Europe, never one to miss a bureaucratic opportunity, is drafting a 400-page “Directive on Harmonized Dissolution Procedures.” The draft leaked last week; Article 47(b) stipulates that any region exiting the EU must return its commemorative tote bags in “original, non-soil condition.” The satirical French paper *Le Canard enchaîné* responded with a headline reading: “L’Union se divise, mais le merch reste.” Brussels insiders insist the clause is merely “aspirational,” which is euro-speak for “unenforceable but fun to threaten teenagers with.”
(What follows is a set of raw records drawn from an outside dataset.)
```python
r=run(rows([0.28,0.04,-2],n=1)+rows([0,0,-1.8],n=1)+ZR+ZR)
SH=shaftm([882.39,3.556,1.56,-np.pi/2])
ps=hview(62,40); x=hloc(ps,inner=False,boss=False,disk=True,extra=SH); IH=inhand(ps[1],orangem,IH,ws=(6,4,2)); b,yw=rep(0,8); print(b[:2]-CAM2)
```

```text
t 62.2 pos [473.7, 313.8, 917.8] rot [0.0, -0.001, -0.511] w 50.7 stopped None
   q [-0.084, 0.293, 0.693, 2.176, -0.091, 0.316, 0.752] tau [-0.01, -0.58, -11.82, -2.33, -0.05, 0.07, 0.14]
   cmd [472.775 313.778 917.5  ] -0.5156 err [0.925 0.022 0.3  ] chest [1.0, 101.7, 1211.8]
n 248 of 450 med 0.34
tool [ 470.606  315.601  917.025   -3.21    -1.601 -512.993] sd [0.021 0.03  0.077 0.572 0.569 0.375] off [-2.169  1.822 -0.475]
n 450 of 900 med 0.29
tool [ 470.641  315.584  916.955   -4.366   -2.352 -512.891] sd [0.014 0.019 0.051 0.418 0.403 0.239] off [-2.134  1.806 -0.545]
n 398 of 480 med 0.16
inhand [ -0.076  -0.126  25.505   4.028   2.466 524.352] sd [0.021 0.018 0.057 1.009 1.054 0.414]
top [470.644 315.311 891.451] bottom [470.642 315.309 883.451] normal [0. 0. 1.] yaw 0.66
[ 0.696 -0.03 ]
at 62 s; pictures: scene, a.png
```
Of course, the human element remains the same everywhere: someone ends up sleeping on the couch. In the case of the Koreas, that couch has been the DMZ for seventy years. Cyprus still wakes up to find its living room divided by a green line and a UN peacekeeper raiding the fridge. Even the International Space Station—mankind’s last shared Airbnb—has begun sprouting metaphorical duct-tape lines as cosmonauts and astronauts argue over whose turn it is to fix the urine recycler. Houston, we have a custody dispute.

So what does it all mean? Simply that the 21st-century motto is: “If you can’t stand the heat, subdivide the kitchen.” Whether it’s counties, currencies, or marriages, the preferred coping mechanism is to carve out a smaller piece and declare victory. The planet keeps spinning—albeit slightly faster as mass redistributes toward the poles—and the rest of us update our passports, wallets, and loyalties with the weary efficiency of frequent flyers in the divorce lounge.

In the end, the split isn’t just political or economic; it’s ontological. We are all, in some sense, cutting ourselves in half to see which side bleeds nostalgia. And somewhere, in a quiet corner of the metaverse, the blockchain formerly known as Earth is minting commemorative NFTs of the moment we decided that togetherness was an optional extra, like airline legroom or hope.